San Diego State Aztecs
- Full name: San Diego State Aztecs Rugby Club
- Union: USA Rugby
- Nickname: Aztecs
- Founded: 1958; 68 years ago
- Location: San Diego, California
- Ground: ENS 700 Field
- Coach(es): Jason Merrill (men) Tony Roulhac (women)
- League(s): Division 1-A – California (men) Division 1 – Pacific Desert (women)
| 1st kit | 2nd kit |

Official website
- arc.sdsu.edu/mens_rugby

= San Diego State Aztecs rugby union =

College rugby union club team

San Diego State Aztecs Rugby Club is the rugby union club that represents San Diego State University (SDSU). The men's team competes in Division 1-A in the California Conference and the women's team competes in Division II in the Pacific Desert Conference. The team plays its home games at ENS 700 Field.

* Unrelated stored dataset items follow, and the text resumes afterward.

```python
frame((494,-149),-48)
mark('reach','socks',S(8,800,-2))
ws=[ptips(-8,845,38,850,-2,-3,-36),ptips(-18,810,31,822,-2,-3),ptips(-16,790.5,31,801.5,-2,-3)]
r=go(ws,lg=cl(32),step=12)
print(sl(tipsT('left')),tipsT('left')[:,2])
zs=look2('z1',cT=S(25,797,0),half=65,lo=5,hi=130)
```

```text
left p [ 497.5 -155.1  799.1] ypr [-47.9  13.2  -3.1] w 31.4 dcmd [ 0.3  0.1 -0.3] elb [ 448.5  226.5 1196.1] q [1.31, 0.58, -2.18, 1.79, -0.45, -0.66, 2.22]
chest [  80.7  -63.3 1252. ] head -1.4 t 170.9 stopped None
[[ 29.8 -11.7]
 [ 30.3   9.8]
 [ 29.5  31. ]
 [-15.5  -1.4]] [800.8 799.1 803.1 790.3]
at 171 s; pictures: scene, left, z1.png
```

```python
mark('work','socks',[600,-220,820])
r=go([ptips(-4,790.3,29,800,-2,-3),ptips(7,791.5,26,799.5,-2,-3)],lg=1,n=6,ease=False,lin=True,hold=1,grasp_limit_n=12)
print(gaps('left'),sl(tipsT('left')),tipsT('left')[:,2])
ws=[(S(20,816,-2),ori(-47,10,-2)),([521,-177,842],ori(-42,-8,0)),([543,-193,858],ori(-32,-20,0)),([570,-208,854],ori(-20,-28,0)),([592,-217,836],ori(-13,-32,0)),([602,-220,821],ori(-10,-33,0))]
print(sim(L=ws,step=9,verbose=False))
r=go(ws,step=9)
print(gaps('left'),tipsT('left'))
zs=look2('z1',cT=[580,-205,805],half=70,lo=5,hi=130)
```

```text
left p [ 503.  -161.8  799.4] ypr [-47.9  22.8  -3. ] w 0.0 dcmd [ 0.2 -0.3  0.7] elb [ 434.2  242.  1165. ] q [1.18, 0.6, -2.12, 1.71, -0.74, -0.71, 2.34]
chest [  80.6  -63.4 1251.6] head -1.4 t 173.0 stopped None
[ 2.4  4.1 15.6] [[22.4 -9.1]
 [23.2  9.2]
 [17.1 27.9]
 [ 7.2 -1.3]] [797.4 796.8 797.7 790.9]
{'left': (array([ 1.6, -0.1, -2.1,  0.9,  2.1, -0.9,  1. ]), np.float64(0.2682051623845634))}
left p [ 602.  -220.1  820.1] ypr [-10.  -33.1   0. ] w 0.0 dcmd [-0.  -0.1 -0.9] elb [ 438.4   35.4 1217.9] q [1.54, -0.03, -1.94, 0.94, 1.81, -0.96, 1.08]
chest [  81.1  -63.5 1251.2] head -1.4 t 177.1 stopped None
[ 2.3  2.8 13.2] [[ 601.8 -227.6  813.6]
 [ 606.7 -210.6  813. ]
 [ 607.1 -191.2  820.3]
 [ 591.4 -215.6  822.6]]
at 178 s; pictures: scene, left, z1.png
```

The men's team won the 1987 National Collegiate Rugby Championship.

==Teams==
===Men's team===
Since the inception of the club in 1958, men's rugby has been both a popular and successful sport on campus at SDSU, so much so that Aztec alumni went on to set-up the rugby team of Old Mission Beach Athletic Club (OMBAC) in 1966 and also to found San Diego Old Aztecs RFC in 1978. In addition to the 1987 National Championship, the Aztecs have won numerous SCRFU Collegiate Conference titles to progress to the national playoffs, including 1996, 2007, 2008 (quarterfinalists), 2009 (semifinalists), 2010 (quarterfinalists) and 2012 (semifinalists). San Diego State men's teams have also excelled at the short-form of the game; finishing second at the 2010 Collegiate Rugby Championship (broadcast live on NBC) and qualifying to play in the USA Rugby Sevens Collegiate National Championships in 2011 (quarterfinalists), 2012 and 2015 (quarterfinalists).

===Women's team===
Women first represented San Diego State at rugby in 1975 and, like the men, had an astonishingly successful introduction, finishing the season second in the nation after losing the inaugural Women's Collegiate National Championship to the University of Colorado. The team played successfully for eleven seasons, even going on an undefeated four-match tour of New Zealand in 1981. In 1986 the Aztecs combined with a local club team the Rio Grande Surfers. The Surfers, now known as the San Diego Surfers, play in the Women's Premier League, the highest level of women's rugby in the United States. The Aztec women's team has recently been re-established on campus and they were progressing through the 2020 season until it was cut-short by the COVID-19 pandemic.

==Club history==
===Founding and inaugural season===

The Aztec Rugby Club, in its first season, took first place in the Southern California Rugby Association ... it appears that rugby will have a very favorable future on Montezuma Mesa.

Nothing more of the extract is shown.